To: François-Philippe Champagne, Minister of Innovation, Science and Industry and Steven Guilbeault, Minister of Canadian Heritage

Date: February 23, 2021

Re: The Revision of the Copyright Act

The 2012 Copyright Modernization Act requires Parliament to review the Copyright Act every five years. In December 2017, the Minister of Innovation, Science and Economic Development Canada and the Minister of Canadian Heritage announced plans for such a review. The House of Commons Standing Committee on Industry, Science and Technology was entrusted with the parliamentary review and the Standing Committee on Canadian Heritage was asked to report on remuneration models for artists and creative industries. The committees reported their recommendations in mid-2019 and they await a government response.

To provide increased compensation for creators, which both committees considered too low, and to comply with the Canada-United States-Mexico Agreement, they recommended a copyright term extension from life plus 50 to life plus 70 as well as creating an avenue for creators to regain copyright. The heritage committee recommended speeding the current “reversion right” (the return of copyright to an author or estate), originally intended for creators’ heirs, from 25 years after death to 25 years after transfer, but not earlier than 10 years after notification. The industry panel, meanwhile, recommended the introduction of a “termination right,” giving creators a non-assignable right to regain control of their copyright 25 years after the initial transfer, not earlier than five years after notification and extinguishing five years after becoming available. They also recommended that those new rights be conditional on registration of works and notifications.

Balancing proper incentives for creators and innovators while at the same time fostering the dissemination of creations and innovations is the policy objective. This requires an understanding of the sophisticated economics of copyright as well as evidence-based data on the components of the compensation pie.

Copyrighted works are information goods, which pose significant and difficult problems in economic analysis. An information good – be it a book, recording or software – is a product or service whose value arises from the information it contains. Once produced, at a relatively large fixed cost, it can be reproduced or consumed by all at a low to zero marginal cost.

I argued in a C.D. Howe Institute paper, and more extensively elsewhere, that rights holders are significantly shortchanged by both the current Copyright Act provisions and the way they are implemented. The under-compensation of creators, as compared to the competitive market compensation benchmark, is a significant impediment to a more efficient and vibrant economy. This under-compensation totals today several hundred million dollars per year in Canada. In commercial radio alone, it reaches more than $300 million each year.

I further argue that it would be more efficient economically if a broader set of beneficiaries – equipment manufacturers, ISPs, the public itself – should join primary users – radio stations, for example – in filling that gap.

The committees overlooked several major issues in their recommendations:

First, by superficially micromanaging the relationships between creators and creative businesses through legislation, the committees are likely to end up doing more harm than good and reduce the overall compensation of creators.

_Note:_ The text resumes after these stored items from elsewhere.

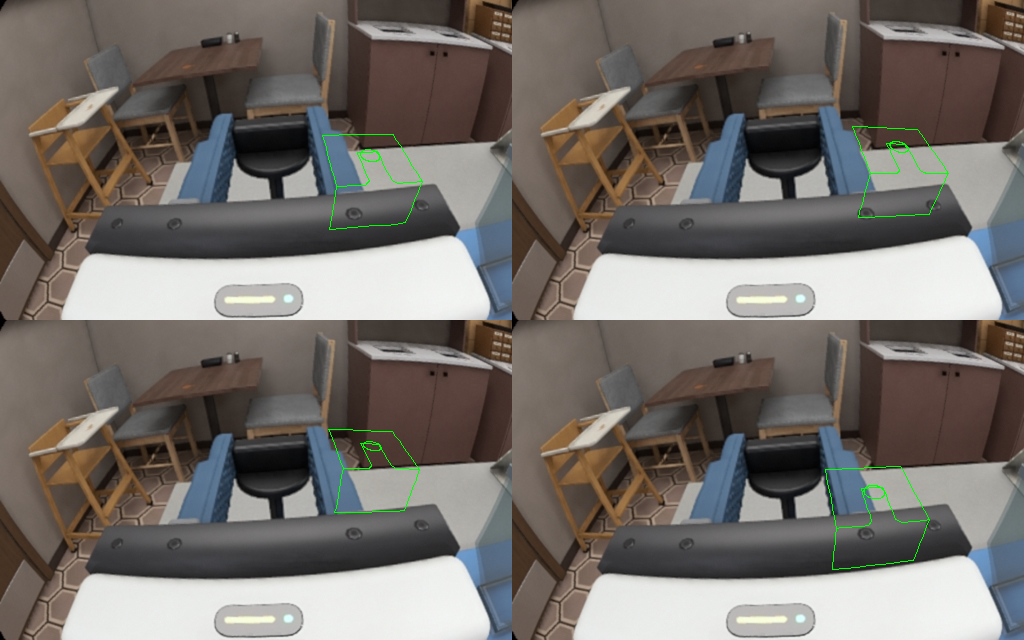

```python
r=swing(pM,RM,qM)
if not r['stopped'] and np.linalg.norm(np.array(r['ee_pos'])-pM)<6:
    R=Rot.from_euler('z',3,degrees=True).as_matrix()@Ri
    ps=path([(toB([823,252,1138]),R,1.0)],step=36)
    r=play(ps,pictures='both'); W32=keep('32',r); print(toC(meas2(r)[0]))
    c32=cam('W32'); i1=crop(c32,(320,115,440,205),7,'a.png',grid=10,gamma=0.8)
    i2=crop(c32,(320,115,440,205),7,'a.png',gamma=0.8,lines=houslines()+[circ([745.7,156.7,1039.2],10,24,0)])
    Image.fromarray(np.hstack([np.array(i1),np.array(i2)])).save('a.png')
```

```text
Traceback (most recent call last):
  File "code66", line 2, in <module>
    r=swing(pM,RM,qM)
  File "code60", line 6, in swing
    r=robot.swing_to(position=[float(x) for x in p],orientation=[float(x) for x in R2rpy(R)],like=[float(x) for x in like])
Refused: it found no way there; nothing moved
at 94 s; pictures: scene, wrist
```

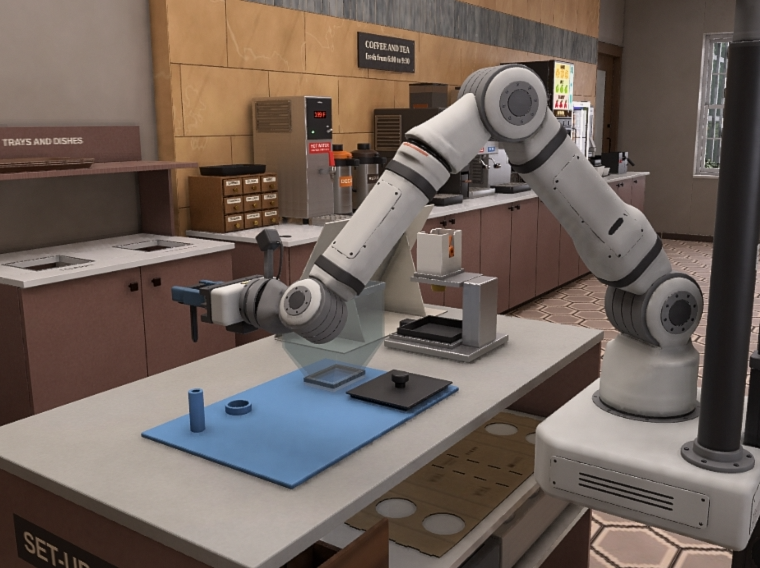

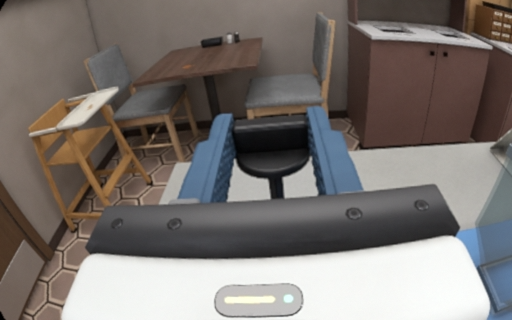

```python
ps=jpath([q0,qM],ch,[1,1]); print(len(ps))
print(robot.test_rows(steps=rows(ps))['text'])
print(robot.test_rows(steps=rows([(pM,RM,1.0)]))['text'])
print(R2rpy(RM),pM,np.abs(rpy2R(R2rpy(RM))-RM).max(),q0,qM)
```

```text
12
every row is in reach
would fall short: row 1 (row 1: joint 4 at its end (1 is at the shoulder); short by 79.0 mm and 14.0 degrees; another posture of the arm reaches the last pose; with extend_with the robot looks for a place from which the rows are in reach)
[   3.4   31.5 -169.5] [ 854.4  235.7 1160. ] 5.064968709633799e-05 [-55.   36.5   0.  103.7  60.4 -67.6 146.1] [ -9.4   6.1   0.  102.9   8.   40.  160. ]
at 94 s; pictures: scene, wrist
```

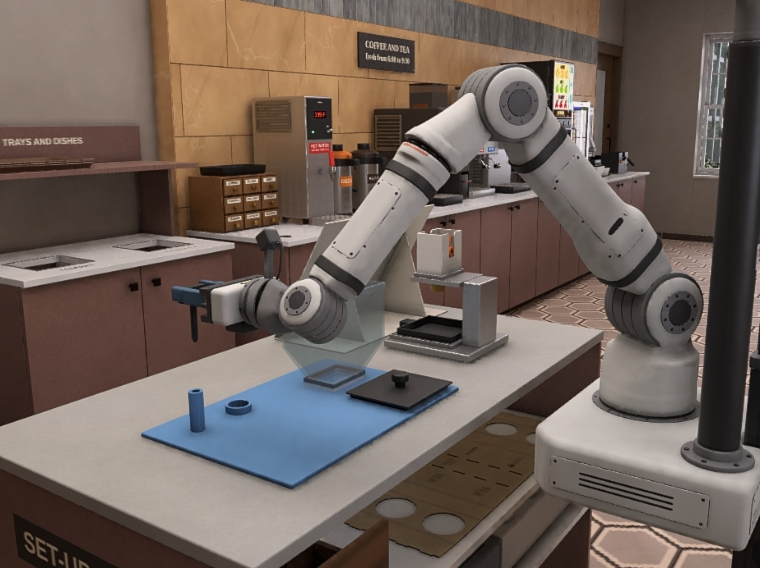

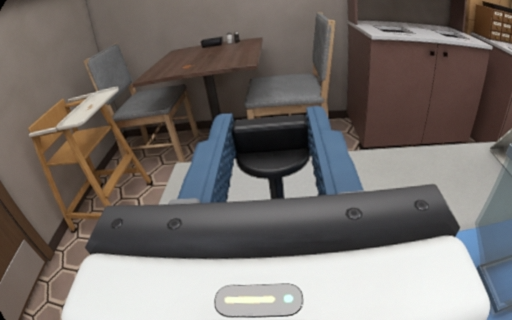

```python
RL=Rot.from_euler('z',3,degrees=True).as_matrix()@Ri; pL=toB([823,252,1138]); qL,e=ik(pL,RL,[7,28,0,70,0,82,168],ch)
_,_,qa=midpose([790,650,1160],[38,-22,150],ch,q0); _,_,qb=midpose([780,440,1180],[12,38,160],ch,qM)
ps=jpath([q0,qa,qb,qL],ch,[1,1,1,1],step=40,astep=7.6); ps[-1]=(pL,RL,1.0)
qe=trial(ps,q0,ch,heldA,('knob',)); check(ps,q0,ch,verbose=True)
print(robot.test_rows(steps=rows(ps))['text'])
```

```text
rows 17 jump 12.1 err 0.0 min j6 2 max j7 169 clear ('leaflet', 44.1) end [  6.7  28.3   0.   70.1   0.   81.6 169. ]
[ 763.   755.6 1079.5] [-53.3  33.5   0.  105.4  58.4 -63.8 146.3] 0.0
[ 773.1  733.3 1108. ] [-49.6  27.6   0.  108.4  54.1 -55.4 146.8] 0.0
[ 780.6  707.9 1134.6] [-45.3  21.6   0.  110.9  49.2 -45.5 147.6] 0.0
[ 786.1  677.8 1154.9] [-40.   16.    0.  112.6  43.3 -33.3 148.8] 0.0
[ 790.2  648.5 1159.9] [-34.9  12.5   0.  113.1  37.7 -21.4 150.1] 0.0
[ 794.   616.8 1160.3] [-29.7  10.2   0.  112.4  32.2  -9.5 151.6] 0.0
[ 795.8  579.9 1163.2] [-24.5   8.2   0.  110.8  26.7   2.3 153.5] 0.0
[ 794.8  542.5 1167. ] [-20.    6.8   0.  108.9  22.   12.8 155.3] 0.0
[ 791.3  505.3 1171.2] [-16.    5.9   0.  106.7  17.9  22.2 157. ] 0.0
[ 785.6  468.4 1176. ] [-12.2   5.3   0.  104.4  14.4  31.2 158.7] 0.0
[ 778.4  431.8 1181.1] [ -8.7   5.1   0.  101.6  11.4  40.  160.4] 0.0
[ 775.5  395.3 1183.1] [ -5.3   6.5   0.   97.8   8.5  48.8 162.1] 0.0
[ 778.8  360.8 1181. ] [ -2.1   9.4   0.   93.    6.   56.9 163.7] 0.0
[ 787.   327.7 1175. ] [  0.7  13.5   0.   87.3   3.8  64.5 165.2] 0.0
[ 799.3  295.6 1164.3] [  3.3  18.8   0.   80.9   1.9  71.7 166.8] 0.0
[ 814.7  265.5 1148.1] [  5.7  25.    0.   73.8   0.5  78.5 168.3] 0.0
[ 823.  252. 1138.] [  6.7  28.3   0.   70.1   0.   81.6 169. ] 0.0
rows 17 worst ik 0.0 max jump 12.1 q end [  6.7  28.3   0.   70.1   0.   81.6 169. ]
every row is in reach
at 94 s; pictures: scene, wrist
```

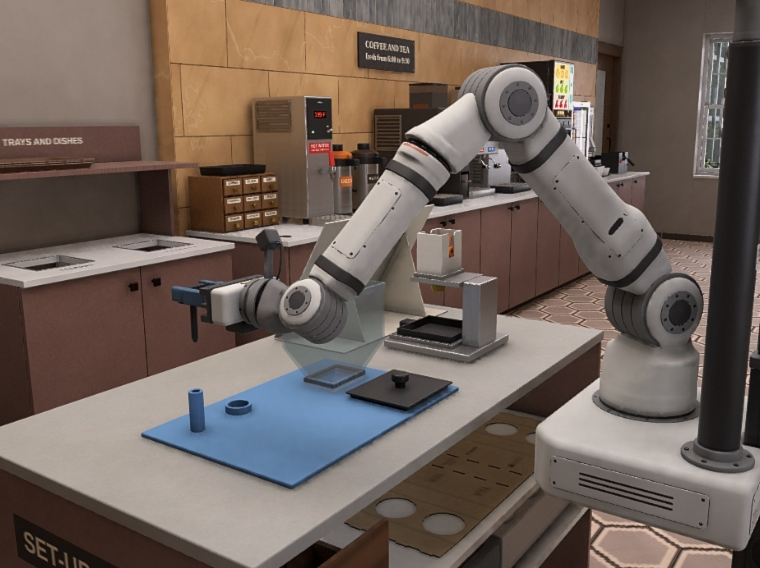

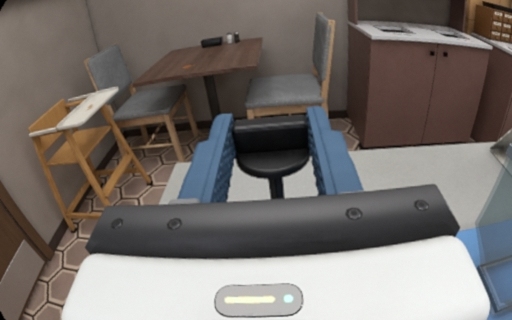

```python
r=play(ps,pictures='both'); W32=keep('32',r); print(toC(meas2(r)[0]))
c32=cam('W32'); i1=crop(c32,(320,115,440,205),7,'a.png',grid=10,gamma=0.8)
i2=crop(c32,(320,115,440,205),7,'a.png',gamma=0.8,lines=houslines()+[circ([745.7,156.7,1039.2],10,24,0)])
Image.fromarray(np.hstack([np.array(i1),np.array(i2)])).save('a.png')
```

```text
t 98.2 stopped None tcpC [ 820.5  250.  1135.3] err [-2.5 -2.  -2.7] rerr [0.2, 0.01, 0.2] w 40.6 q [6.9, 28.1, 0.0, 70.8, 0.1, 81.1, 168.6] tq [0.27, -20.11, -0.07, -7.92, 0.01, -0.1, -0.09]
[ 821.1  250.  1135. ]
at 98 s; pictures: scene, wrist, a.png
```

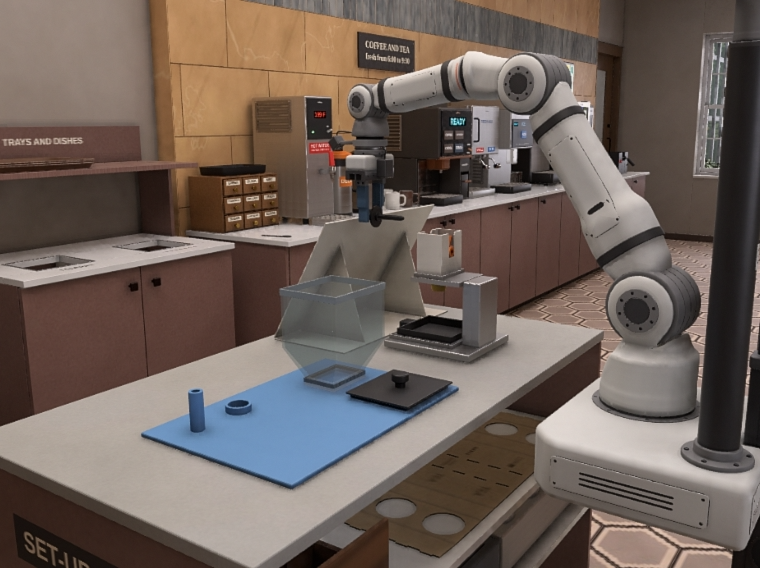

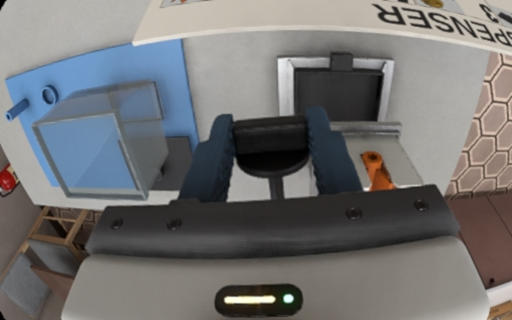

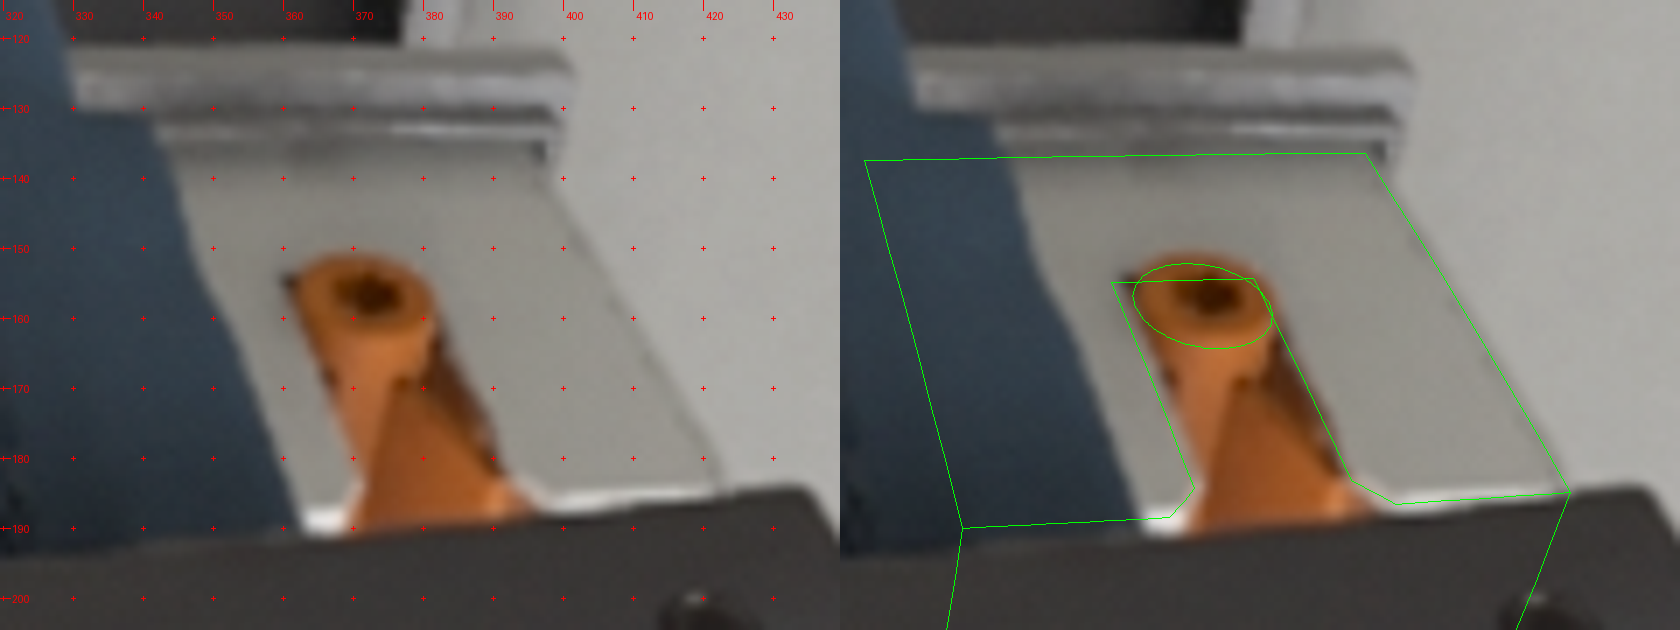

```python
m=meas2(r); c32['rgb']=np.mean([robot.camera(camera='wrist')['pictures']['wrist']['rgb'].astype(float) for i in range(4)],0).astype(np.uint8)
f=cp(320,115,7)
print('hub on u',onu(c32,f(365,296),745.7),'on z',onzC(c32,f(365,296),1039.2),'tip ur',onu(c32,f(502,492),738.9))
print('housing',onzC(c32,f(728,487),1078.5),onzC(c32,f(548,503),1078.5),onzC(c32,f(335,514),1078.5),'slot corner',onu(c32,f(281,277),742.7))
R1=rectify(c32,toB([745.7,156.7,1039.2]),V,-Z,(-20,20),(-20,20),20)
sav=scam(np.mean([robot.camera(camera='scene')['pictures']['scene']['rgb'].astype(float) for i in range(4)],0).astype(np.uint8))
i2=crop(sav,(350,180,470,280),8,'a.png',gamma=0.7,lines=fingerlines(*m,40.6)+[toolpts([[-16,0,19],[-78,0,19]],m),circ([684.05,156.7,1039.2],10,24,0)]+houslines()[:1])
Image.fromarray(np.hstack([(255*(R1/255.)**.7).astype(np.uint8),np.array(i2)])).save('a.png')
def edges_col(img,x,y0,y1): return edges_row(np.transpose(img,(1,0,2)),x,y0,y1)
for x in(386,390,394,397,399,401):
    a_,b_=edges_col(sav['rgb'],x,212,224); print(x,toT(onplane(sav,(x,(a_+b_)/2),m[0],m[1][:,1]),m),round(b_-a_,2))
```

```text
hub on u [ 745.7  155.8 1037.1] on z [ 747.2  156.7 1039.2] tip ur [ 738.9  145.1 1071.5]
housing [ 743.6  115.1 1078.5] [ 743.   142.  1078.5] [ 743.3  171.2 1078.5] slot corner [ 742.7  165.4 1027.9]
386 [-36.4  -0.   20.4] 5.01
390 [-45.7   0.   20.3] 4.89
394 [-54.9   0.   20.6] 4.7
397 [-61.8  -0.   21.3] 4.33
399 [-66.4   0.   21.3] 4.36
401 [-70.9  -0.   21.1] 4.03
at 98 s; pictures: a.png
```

Second, both committees concentrated on the downstream game of sharing royalties rather than the upstream game of determining royalties, losing sight of the forest for the trees.

Third, the shortened reversion right and the new termination right will increase uncertainty even as new transaction costs from the proposed registration system are likely to depress the upfront value of copyrighted works.

Fourth, creators’ rights and users’ rights are on an equal footing in Canada. The competitive pricing of copyrights in such a context aims to achieve both balance and neutrality between those rights. Achieving such pricing requires moving away from traditional makeshift measurements toward sounder analytics, issues the committees did not address.

The most important and pressing copyright agenda today centres on two challenging tasks: the discovery of the competitive market value or fair and equitable value of copyrighted works, and the identification of compensation sources. In practice, the measures proposed by the committees are likely to reduce not only compensation to creators but also investments by creative businesses in developing artists.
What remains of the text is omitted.